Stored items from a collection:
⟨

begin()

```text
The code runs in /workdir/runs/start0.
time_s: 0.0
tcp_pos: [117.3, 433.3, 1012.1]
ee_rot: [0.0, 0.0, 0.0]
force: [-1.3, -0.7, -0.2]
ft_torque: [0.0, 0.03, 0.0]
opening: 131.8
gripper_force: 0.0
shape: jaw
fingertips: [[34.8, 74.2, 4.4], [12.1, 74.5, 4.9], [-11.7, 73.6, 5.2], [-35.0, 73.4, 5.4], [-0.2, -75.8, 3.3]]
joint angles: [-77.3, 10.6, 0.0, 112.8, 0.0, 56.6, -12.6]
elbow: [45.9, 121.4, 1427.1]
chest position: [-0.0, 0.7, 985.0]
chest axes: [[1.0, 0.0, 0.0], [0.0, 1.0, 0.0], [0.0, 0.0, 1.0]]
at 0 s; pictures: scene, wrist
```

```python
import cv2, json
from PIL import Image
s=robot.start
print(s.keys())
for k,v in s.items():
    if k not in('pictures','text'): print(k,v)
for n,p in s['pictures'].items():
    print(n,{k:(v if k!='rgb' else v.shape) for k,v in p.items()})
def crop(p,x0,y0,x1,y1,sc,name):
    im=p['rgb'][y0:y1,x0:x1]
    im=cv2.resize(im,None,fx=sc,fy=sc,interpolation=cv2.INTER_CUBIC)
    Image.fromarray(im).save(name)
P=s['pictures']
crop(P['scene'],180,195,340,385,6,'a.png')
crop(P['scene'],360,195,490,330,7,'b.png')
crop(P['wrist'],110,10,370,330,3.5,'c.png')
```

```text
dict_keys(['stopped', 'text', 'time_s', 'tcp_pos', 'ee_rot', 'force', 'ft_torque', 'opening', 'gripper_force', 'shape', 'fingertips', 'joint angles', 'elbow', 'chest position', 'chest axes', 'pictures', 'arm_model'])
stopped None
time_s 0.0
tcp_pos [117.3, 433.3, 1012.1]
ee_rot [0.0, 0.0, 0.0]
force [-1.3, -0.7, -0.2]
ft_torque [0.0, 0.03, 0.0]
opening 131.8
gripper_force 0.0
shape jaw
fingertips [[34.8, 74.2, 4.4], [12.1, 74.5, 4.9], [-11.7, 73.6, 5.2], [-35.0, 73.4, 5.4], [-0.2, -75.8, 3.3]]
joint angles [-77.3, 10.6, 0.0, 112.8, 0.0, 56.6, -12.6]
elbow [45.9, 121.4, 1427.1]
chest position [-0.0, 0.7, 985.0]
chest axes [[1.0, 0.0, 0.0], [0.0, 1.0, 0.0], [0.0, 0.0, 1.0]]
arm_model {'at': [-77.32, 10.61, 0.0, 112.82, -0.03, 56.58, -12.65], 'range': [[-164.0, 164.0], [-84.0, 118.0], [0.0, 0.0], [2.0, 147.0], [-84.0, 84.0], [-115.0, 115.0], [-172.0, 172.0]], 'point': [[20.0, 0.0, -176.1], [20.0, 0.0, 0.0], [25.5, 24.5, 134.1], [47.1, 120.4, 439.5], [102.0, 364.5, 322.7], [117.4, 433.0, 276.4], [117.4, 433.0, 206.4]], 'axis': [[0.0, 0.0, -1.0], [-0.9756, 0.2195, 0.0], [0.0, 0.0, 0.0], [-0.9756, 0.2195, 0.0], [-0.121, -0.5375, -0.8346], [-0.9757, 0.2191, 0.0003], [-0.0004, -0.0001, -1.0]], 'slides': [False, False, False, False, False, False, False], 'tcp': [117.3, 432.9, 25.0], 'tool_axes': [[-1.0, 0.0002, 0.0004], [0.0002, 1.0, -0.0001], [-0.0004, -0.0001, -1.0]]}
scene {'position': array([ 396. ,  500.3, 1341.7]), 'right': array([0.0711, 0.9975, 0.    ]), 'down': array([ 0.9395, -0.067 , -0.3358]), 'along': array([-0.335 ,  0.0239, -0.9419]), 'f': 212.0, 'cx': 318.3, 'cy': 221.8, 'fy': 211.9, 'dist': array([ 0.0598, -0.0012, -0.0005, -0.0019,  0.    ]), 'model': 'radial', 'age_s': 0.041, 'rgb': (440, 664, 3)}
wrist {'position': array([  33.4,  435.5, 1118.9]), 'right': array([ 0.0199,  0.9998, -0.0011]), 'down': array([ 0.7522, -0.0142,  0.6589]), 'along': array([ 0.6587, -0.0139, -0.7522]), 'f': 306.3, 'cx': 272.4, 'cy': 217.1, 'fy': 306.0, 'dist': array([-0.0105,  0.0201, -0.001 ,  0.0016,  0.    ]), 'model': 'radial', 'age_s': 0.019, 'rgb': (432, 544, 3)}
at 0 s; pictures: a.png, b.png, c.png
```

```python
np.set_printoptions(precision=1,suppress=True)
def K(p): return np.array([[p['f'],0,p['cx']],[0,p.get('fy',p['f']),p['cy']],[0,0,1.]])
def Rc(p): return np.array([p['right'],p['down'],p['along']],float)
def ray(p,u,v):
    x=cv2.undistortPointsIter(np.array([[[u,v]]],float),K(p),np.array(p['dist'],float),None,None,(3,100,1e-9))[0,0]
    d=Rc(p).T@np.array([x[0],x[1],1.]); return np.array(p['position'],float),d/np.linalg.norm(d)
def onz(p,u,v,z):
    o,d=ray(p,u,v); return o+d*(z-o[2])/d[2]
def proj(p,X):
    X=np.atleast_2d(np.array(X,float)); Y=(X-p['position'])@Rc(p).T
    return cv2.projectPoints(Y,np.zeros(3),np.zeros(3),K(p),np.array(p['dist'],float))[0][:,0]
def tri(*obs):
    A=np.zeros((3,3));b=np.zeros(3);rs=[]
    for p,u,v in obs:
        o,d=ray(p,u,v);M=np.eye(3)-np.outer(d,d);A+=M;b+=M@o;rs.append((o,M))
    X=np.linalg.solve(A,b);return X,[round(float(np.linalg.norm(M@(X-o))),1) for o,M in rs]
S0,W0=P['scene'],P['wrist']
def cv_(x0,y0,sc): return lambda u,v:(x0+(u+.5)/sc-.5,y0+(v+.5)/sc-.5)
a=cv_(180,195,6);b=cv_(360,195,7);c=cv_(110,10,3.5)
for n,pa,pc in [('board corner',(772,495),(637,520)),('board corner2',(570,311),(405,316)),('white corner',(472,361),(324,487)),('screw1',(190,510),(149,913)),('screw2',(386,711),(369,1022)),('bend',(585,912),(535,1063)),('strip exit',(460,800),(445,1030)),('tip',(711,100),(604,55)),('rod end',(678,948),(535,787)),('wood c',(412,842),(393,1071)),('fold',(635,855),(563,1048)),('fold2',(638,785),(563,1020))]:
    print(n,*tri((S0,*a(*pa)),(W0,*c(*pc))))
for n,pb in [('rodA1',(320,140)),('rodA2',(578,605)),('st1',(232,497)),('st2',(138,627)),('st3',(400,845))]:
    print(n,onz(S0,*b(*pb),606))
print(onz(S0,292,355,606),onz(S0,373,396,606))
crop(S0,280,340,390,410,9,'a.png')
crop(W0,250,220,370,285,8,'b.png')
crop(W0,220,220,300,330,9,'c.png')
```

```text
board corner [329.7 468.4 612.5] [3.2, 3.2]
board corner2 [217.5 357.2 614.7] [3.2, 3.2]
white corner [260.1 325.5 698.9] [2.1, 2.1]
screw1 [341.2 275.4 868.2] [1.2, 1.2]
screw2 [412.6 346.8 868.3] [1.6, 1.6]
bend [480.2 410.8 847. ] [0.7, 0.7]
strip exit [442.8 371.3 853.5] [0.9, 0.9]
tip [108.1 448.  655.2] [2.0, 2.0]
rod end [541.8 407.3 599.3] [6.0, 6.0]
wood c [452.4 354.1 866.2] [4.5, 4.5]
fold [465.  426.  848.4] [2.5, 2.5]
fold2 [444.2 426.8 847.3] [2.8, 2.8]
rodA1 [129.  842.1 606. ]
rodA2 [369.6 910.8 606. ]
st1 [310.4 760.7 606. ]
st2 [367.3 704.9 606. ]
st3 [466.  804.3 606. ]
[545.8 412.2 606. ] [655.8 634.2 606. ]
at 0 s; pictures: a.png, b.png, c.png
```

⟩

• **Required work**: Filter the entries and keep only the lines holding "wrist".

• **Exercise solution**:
at 0 s; pictures: scene, wrist
crop(P['wrist'],110,10,370,330,3.5,'c.png')
wrist {'position': array([  33.4,  435.5, 1118.9]), 'right': array([ 0.0199,  0.9998, -0.0011]), 'down': array([ 0.7522, -0.0142,  0.6589]), 'along': array([ 0.6587, -0.0139, -0.7522]), 'f': 306.3, 'cx': 272.4, 'cy': 217.1, 'fy': 306.0, 'dist': array([-0.0105,  0.0201, -0.001 ,  0.0016,  0.    ]), 'model': 'radial', 'age_s': 0.019, 'rgb': (432, 544, 3)}
S0,W0=P['scene'],P['wrist']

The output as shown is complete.